We’re losing far too many good people, says journalist who lost son to suicide

Former Sky and BBC correspondent Mike McCarthy is honouring his late son Ross’s request to campaign for better mental health provision in the UK.
Ross McCarthy (far right) with his family including father Mike (second right) (Family handout/PA)
Dave Higgens10 September 2021

Former national TV journalist Mike McCarthy has said “we’re losing far too many good people to suicide” as he honoured his late son’s plea to campaign for better mental health support in the UK.

Ross McCarthy was 31 years old when he took his own life after a 10-year struggle with severe depression, his father said.

Speaking on World Suicide Prevention Day (FRI), former Sky News and BBC correspondent Mr McCarthy said his son thought he had turned a corner at Christmas, when he was last with him.

But Ross died in February, leaving a fiancee, Charlotte, and a three-year-old son, Charlie.

Ross McCarthy died in February (Family handout/PA)

Mr McCarthy told the PA news agency: “Ross left a long farewell letter in which he addressed each member of the family and asked us if we would campaign for better mental health support.

“After 10 years of struggling with severe depression – and I mean struggling, as Ross was a true warrior – he tried his very, very best to help himself and to reach out to others for help.

“And he thought that he had reached salvation.

“But we’ll never know for sure why he took his life. We think it’s because the depression came back with a vengeance when he was least expecting it.”

I just don't have the words to to explain how much we miss him every day.

Mike McCarthy

He said: “So anything that I can do now to honour Ross’s request to campaign for better mental health provision in this country I will do and the family as a whole is taking comfort from the fact that there are so many people out there who are supporting us in what we’re trying to achieve.”

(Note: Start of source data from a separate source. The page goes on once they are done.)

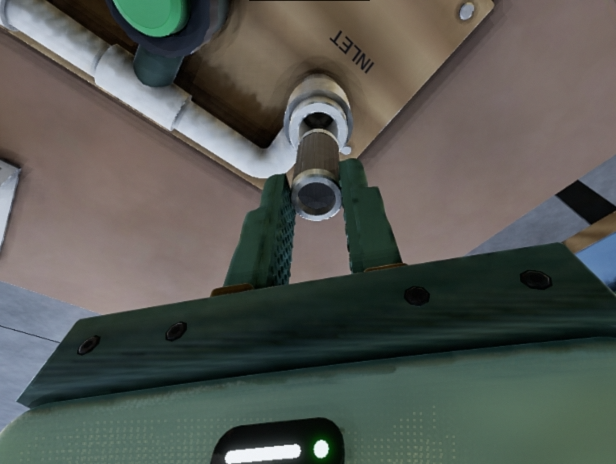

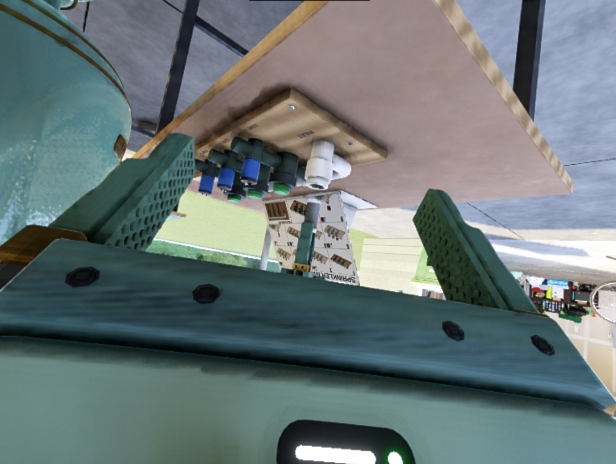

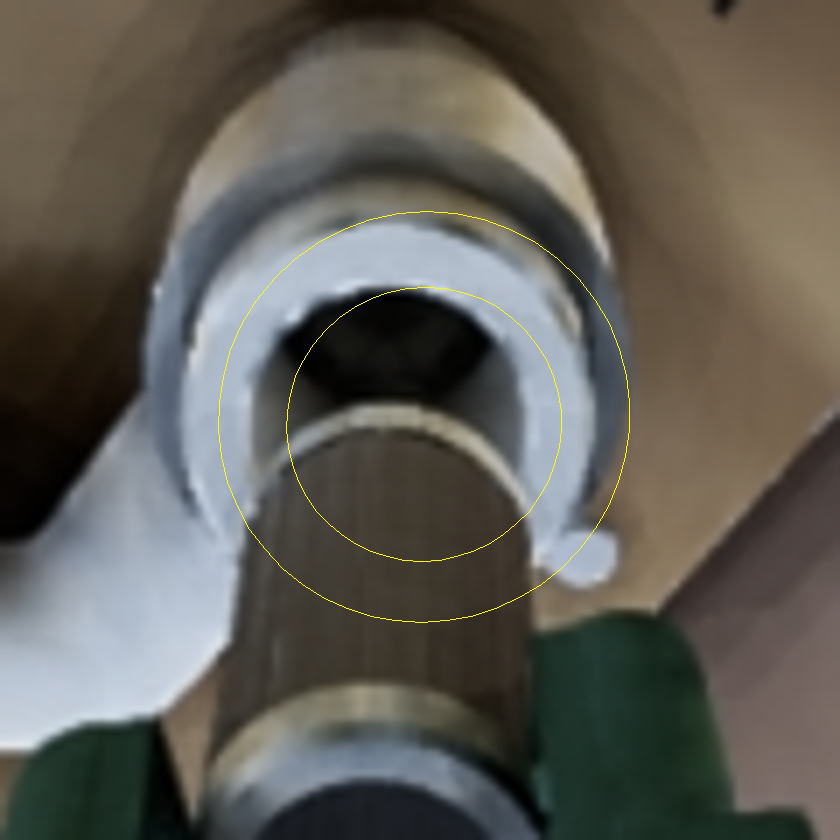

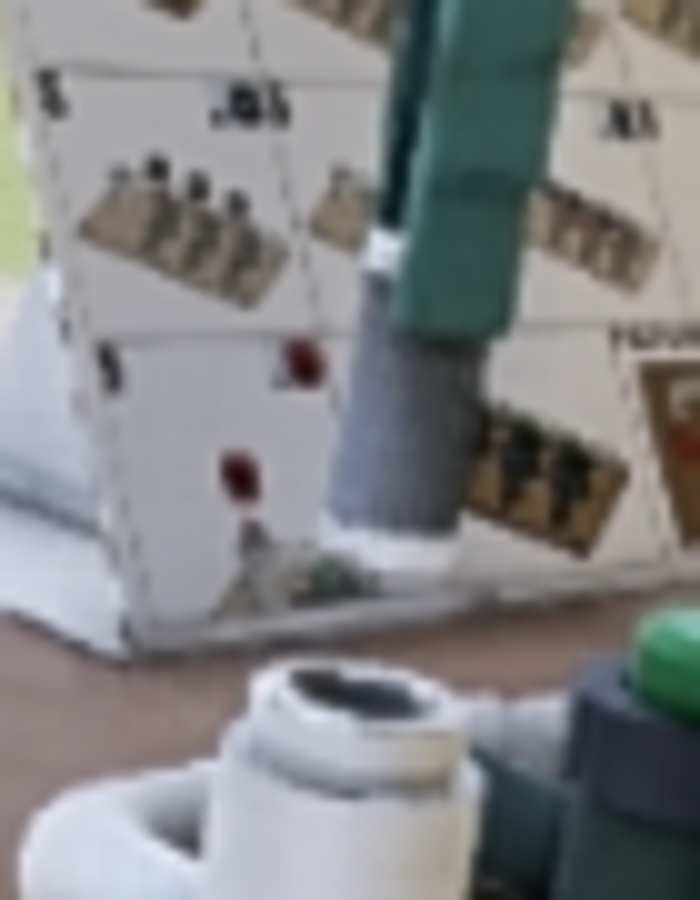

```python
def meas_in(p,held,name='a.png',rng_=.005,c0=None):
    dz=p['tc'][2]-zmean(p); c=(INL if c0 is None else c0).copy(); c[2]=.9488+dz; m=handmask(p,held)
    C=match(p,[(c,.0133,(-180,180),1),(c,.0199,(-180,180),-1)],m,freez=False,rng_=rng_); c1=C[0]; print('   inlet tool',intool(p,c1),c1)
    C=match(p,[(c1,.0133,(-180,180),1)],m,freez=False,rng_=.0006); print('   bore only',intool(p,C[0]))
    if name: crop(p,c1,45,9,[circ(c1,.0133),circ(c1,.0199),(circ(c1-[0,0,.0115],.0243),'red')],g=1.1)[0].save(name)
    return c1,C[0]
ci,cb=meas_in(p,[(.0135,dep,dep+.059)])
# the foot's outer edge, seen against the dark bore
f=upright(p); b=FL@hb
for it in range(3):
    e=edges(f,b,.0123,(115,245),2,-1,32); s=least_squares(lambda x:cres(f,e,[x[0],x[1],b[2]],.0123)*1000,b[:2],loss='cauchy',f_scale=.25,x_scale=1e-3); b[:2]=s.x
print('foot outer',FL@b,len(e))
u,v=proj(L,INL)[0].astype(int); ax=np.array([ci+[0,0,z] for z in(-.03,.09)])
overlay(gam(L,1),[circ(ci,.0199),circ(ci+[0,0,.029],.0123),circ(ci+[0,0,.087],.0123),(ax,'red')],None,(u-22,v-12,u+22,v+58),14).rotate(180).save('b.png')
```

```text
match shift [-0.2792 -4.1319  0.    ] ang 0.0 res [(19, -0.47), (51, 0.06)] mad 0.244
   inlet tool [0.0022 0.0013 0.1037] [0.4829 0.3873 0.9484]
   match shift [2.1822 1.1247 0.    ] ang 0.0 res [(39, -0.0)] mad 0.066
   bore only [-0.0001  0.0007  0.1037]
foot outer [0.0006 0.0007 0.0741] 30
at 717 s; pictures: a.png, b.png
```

Mr McCarthy has helped set up a new group in Sheffield where he lives, to encourage men to talk to each other.

He said: “Let’s talk about it. Let’s be open about it. Let’s bring it out of the shadows.

“Suicide is lurking in a dark corner and, I think partly because of that, it doesn’t get the funding it deserves in terms of suicide prevention, it doesn’t get the attention it deserves.

“This is the biggest killer of men under 45 in the UK. If that was anything else, we’d be talking about how do we solve that?”

Ross McCarthy struggled with severe depression for a decade (family handout/PA)

He said: “Men in particular, I think, are ashamed and embarrassed to talk about their mental health.

“We’ve got phrases like, Man Up and Big Boys Don’t Cry, and all that kind of stuff. And I think it reflects this cultural attitude towards men and emotion.

“We’ve got to talk about these things because bottling it up has led to really serious problems – really serious problems.

“We’re losing far too many good people, men and women, to suicide.”

The new Talk Club group met at Sheffield United’s Bramall Lane ground for the first time this week.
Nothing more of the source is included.